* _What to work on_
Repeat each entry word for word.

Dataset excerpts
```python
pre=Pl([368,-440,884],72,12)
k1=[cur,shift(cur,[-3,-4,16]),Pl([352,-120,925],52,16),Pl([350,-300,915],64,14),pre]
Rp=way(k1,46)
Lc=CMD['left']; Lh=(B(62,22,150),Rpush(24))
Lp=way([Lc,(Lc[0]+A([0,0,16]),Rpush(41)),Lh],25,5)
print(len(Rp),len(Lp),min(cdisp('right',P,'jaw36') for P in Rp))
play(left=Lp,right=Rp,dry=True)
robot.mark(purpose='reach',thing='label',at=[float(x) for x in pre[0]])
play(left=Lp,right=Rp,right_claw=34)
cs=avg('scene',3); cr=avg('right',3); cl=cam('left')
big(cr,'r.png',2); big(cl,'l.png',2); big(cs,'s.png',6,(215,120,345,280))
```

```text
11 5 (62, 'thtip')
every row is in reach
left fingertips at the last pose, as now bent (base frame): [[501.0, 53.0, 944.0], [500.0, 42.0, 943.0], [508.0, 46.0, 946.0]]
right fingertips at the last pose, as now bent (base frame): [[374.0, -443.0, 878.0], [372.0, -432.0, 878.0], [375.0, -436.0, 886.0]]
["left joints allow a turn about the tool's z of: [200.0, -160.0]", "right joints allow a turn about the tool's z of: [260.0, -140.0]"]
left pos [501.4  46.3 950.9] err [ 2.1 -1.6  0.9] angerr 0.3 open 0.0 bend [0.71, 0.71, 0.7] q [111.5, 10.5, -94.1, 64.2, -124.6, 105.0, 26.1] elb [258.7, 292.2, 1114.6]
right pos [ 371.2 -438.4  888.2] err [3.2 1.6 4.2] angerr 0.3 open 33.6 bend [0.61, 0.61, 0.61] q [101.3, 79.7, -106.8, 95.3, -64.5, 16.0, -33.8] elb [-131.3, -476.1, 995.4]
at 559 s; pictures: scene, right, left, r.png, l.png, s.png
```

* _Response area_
```python
pre=Pl([368,-440,884],72,12)
k1=[cur,shift(cur,[-3,-4,16]),Pl([352,-120,925],52,16),Pl([350,-300,915],64,14),pre]
Rp=way(k1,46)
Lc=CMD['left']; Lh=(B(62,22,150),Rpush(24))
Lp=way([Lc,(Lc[0]+A([0,0,16]),Rpush(41)),Lh],25,5)
print(len(Rp),len(Lp),min(cdisp('right',P,'jaw36') for P in Rp))
play(left=Lp,right=Rp,dry=True)
robot.mark(purpose='reach',thing='label',at=[float(x) for x in pre[0]])
play(left=Lp,right=Rp,right_claw=34)
cs=avg('scene',3); cr=avg('right',3); cl=cam('left')
big(cr,'r.png',2); big(cl,'l.png',2); big(cs,'s.png',6,(215,120,345,280))
```

```text
11 5 (62, 'thtip')
every row is in reach
left fingertips at the last pose, as now bent (base frame): [[501.0, 53.0, 944.0], [500.0, 42.0, 943.0], [508.0, 46.0, 946.0]]
right fingertips at the last pose, as now bent (base frame): [[374.0, -443.0, 878.0], [372.0, -432.0, 878.0], [375.0, -436.0, 886.0]]
["left joints allow a turn about the tool's z of: [200.0, -160.0]", "right joints allow a turn about the tool's z of: [260.0, -140.0]"]
left pos [501.4  46.3 950.9] err [ 2.1 -1.6  0.9] angerr 0.3 open 0.0 bend [0.71, 0.71, 0.7] q [111.5, 10.5, -94.1, 64.2, -124.6, 105.0, 26.1] elb [258.7, 292.2, 1114.6]
right pos [ 371.2 -438.4  888.2] err [3.2 1.6 4.2] angerr 0.3 open 33.6 bend [0.61, 0.61, 0.61] q [101.3, 79.7, -106.8, 95.3, -64.5, 16.0, -33.8] elb [-131.3, -476.1, 995.4]
at 559 s; pictures: scene, right, left, r.png, l.png, s.png
```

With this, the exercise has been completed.